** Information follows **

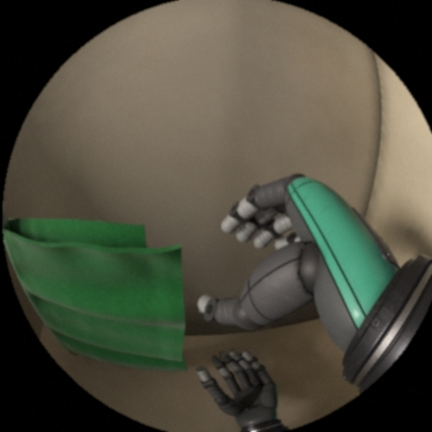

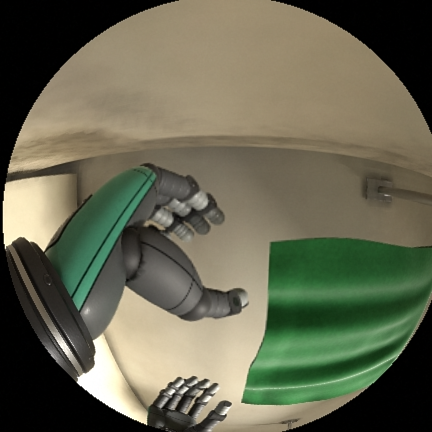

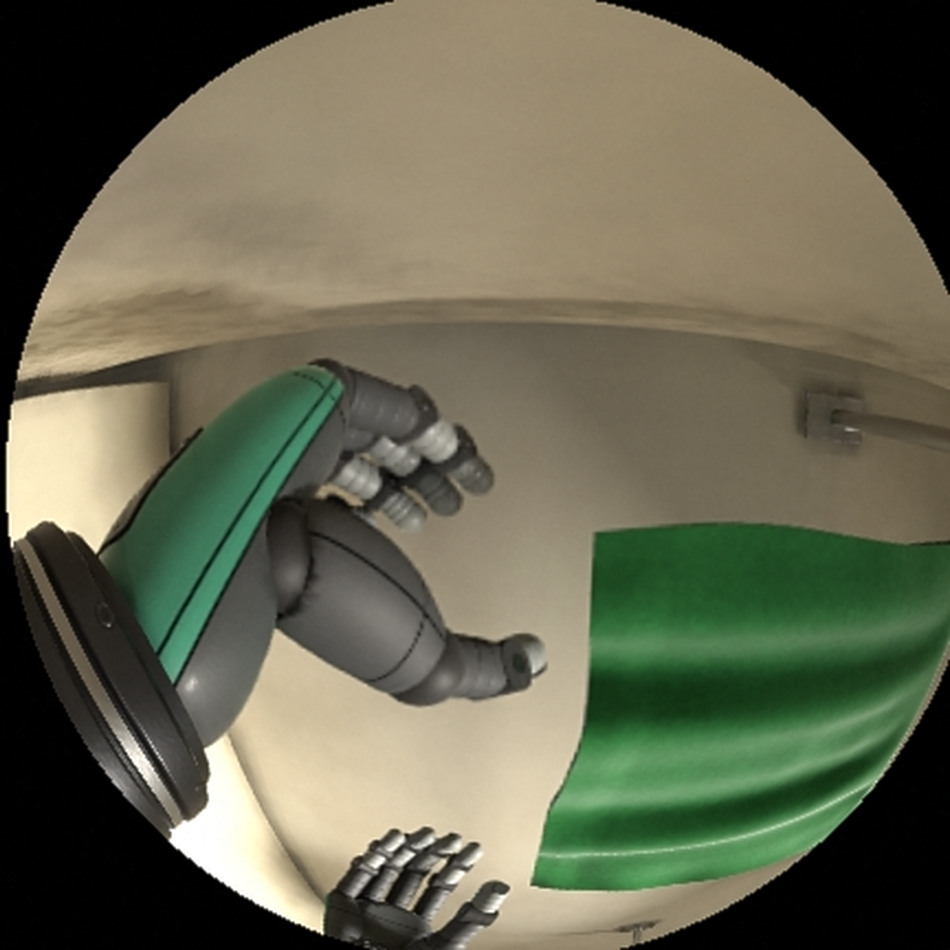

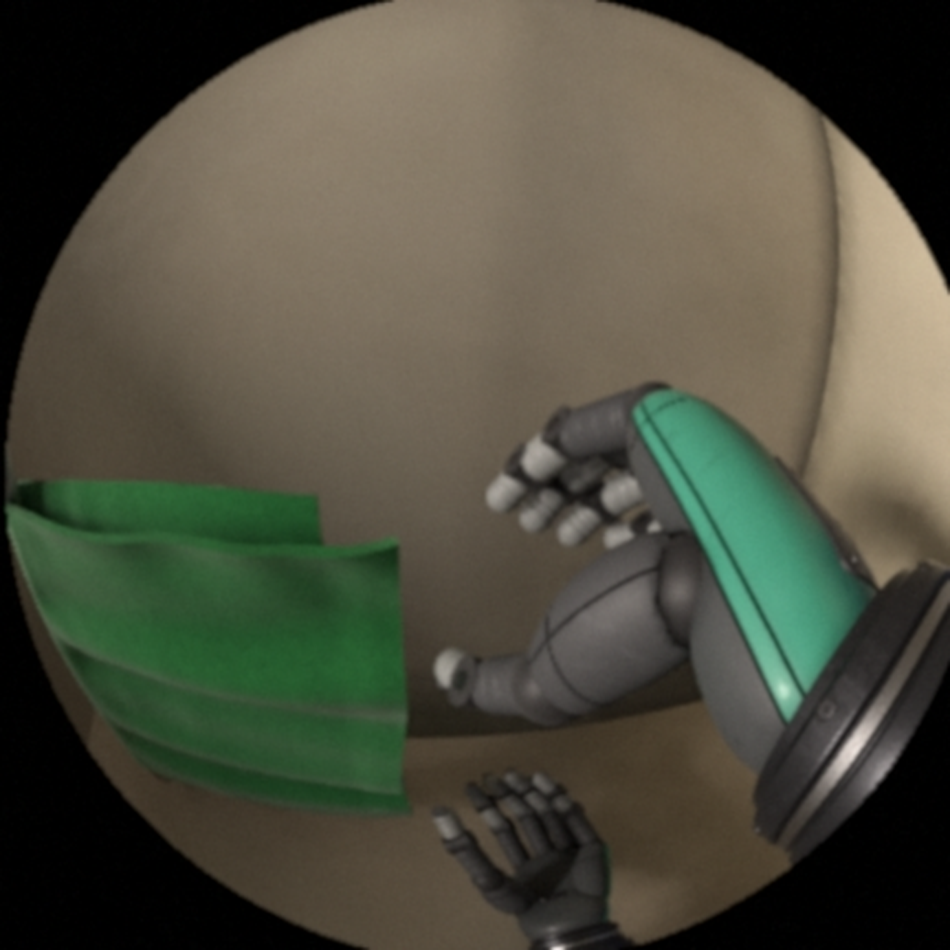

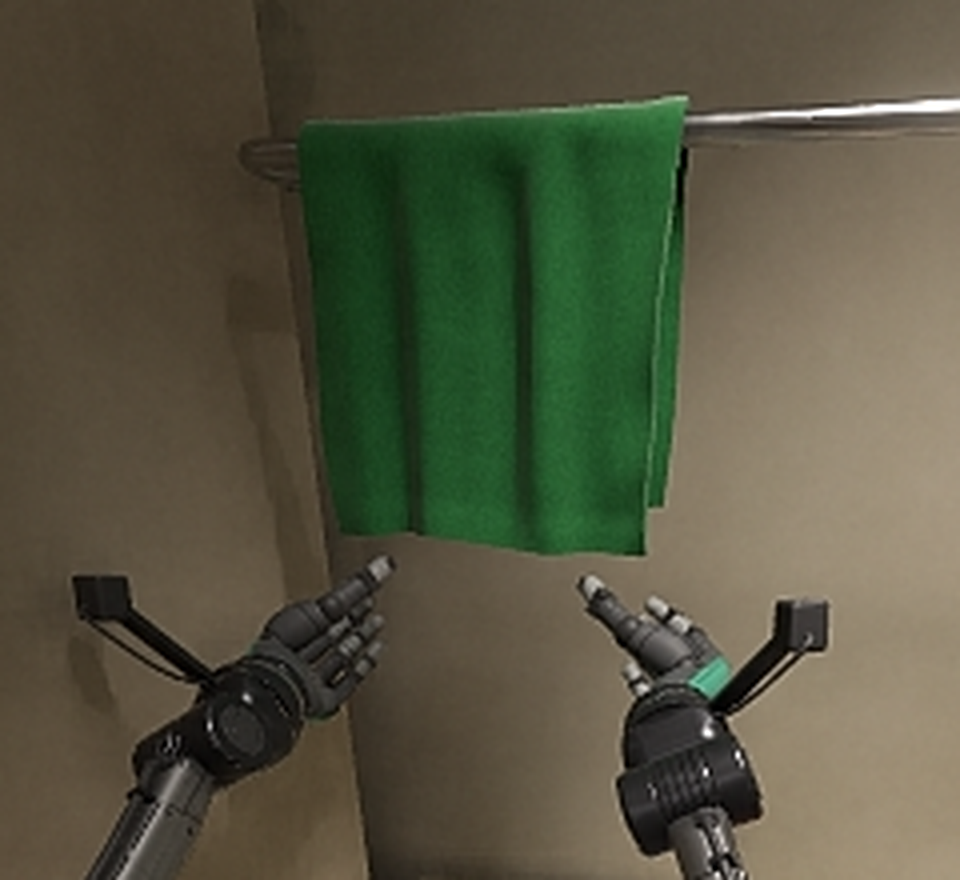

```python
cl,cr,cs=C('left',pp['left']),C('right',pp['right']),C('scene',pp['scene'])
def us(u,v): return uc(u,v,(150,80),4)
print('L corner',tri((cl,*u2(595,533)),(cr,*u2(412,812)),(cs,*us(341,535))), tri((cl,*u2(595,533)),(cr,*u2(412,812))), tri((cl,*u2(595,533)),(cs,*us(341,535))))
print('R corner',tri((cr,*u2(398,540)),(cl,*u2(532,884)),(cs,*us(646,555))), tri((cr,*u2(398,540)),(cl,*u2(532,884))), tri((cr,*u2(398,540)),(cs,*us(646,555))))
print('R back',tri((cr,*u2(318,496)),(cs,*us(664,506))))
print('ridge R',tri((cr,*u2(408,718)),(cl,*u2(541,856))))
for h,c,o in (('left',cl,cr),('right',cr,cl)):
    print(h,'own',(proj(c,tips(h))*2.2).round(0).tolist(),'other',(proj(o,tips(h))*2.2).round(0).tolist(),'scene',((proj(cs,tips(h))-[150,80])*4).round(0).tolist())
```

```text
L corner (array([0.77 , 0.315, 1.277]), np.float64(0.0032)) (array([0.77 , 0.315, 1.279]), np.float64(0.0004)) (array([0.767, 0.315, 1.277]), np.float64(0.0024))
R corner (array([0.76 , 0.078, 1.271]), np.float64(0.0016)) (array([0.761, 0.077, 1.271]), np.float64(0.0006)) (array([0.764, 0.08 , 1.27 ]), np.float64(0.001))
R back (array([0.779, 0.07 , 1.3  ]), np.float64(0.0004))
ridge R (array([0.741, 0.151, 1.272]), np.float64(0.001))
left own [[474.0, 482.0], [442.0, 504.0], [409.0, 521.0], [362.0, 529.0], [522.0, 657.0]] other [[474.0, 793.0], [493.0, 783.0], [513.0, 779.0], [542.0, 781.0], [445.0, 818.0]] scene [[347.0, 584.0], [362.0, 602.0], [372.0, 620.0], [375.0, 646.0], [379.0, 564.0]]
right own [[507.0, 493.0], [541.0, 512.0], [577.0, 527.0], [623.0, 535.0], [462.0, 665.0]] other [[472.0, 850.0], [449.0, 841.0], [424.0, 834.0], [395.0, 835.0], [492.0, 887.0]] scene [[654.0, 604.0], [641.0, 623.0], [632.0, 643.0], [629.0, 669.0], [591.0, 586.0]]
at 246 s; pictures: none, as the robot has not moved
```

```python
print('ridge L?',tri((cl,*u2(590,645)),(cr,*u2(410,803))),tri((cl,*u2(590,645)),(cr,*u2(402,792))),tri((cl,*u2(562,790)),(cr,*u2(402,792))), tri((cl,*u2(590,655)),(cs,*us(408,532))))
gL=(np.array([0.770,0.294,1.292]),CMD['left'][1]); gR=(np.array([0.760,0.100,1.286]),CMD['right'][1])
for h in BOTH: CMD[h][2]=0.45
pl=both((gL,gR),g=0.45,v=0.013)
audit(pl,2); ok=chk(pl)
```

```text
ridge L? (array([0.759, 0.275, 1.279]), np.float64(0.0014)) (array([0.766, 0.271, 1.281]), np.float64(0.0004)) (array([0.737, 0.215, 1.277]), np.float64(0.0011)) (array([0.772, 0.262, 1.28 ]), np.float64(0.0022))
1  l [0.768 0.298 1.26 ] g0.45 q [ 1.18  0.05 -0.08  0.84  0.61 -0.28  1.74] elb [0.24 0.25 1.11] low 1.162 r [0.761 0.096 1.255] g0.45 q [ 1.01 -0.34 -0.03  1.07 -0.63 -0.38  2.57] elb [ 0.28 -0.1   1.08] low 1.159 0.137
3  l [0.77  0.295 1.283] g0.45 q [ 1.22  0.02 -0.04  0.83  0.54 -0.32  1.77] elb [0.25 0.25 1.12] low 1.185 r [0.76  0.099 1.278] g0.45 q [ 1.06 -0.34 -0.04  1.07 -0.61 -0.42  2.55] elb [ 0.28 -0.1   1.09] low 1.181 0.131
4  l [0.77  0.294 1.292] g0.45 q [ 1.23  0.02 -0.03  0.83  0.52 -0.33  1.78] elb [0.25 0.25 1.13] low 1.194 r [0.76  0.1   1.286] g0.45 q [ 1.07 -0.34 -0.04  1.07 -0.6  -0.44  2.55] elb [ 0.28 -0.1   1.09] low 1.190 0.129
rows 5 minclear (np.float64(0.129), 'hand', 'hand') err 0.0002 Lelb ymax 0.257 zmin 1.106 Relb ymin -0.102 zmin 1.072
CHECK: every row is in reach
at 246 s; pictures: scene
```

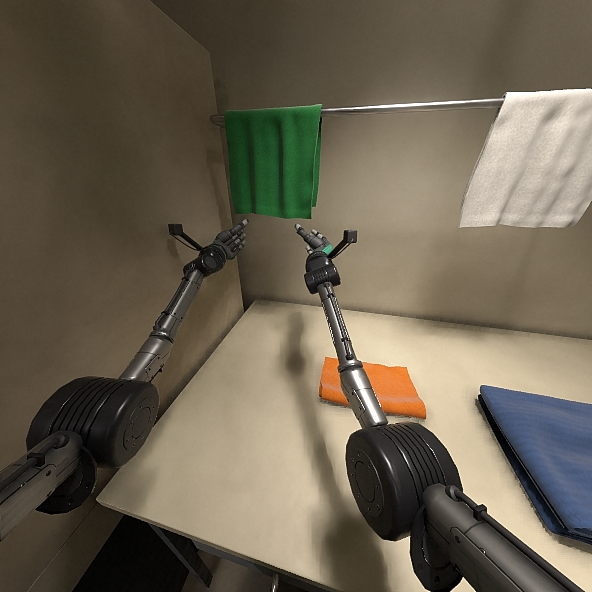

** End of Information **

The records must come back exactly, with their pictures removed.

```python
cl,cr,cs=C('left',pp['left']),C('right',pp['right']),C('scene',pp['scene'])
def us(u,v): return uc(u,v,(150,80),4)
print('L corner',tri((cl,*u2(595,533)),(cr,*u2(412,812)),(cs,*us(341,535))), tri((cl,*u2(595,533)),(cr,*u2(412,812))), tri((cl,*u2(595,533)),(cs,*us(341,535))))
print('R corner',tri((cr,*u2(398,540)),(cl,*u2(532,884)),(cs,*us(646,555))), tri((cr,*u2(398,540)),(cl,*u2(532,884))), tri((cr,*u2(398,540)),(cs,*us(646,555))))
print('R back',tri((cr,*u2(318,496)),(cs,*us(664,506))))
print('ridge R',tri((cr,*u2(408,718)),(cl,*u2(541,856))))
for h,c,o in (('left',cl,cr),('right',cr,cl)):
    print(h,'own',(proj(c,tips(h))*2.2).round(0).tolist(),'other',(proj(o,tips(h))*2.2).round(0).tolist(),'scene',((proj(cs,tips(h))-[150,80])*4).round(0).tolist())
```

```text
L corner (array([0.77 , 0.315, 1.277]), np.float64(0.0032)) (array([0.77 , 0.315, 1.279]), np.float64(0.0004)) (array([0.767, 0.315, 1.277]), np.float64(0.0024))
R corner (array([0.76 , 0.078, 1.271]), np.float64(0.0016)) (array([0.761, 0.077, 1.271]), np.float64(0.0006)) (array([0.764, 0.08 , 1.27 ]), np.float64(0.001))
R back (array([0.779, 0.07 , 1.3  ]), np.float64(0.0004))
ridge R (array([0.741, 0.151, 1.272]), np.float64(0.001))
left own [[474.0, 482.0], [442.0, 504.0], [409.0, 521.0], [362.0, 529.0], [522.0, 657.0]] other [[474.0, 793.0], [493.0, 783.0], [513.0, 779.0], [542.0, 781.0], [445.0, 818.0]] scene [[347.0, 584.0], [362.0, 602.0], [372.0, 620.0], [375.0, 646.0], [379.0, 564.0]]
right own [[507.0, 493.0], [541.0, 512.0], [577.0, 527.0], [623.0, 535.0], [462.0, 665.0]] other [[472.0, 850.0], [449.0, 841.0], [424.0, 834.0], [395.0, 835.0], [492.0, 887.0]] scene [[654.0, 604.0], [641.0, 623.0], [632.0, 643.0], [629.0, 669.0], [591.0, 586.0]]
at 246 s; pictures: none, as the robot has not moved
```

```python
print('ridge L?',tri((cl,*u2(590,645)),(cr,*u2(410,803))),tri((cl,*u2(590,645)),(cr,*u2(402,792))),tri((cl,*u2(562,790)),(cr,*u2(402,792))), tri((cl,*u2(590,655)),(cs,*us(408,532))))
gL=(np.array([0.770,0.294,1.292]),CMD['left'][1]); gR=(np.array([0.760,0.100,1.286]),CMD['right'][1])
for h in BOTH: CMD[h][2]=0.45
pl=both((gL,gR),g=0.45,v=0.013)
audit(pl,2); ok=chk(pl)
```

```text
ridge L? (array([0.759, 0.275, 1.279]), np.float64(0.0014)) (array([0.766, 0.271, 1.281]), np.float64(0.0004)) (array([0.737, 0.215, 1.277]), np.float64(0.0011)) (array([0.772, 0.262, 1.28 ]), np.float64(0.0022))
1  l [0.768 0.298 1.26 ] g0.45 q [ 1.18  0.05 -0.08  0.84  0.61 -0.28  1.74] elb [0.24 0.25 1.11] low 1.162 r [0.761 0.096 1.255] g0.45 q [ 1.01 -0.34 -0.03  1.07 -0.63 -0.38  2.57] elb [ 0.28 -0.1   1.08] low 1.159 0.137
3  l [0.77  0.295 1.283] g0.45 q [ 1.22  0.02 -0.04  0.83  0.54 -0.32  1.77] elb [0.25 0.25 1.12] low 1.185 r [0.76  0.099 1.278] g0.45 q [ 1.06 -0.34 -0.04  1.07 -0.61 -0.42  2.55] elb [ 0.28 -0.1   1.09] low 1.181 0.131
4  l [0.77  0.294 1.292] g0.45 q [ 1.23  0.02 -0.03  0.83  0.52 -0.33  1.78] elb [0.25 0.25 1.13] low 1.194 r [0.76  0.1   1.286] g0.45 q [ 1.07 -0.34 -0.04  1.07 -0.6  -0.44  2.55] elb [ 0.28 -0.1   1.09] low 1.190 0.129
rows 5 minclear (np.float64(0.129), 'hand', 'hand') err 0.0002 Lelb ymax 0.257 zmin 1.106 Relb ymin -0.102 zmin 1.072
CHECK: every row is in reach
at 246 s; pictures: scene
```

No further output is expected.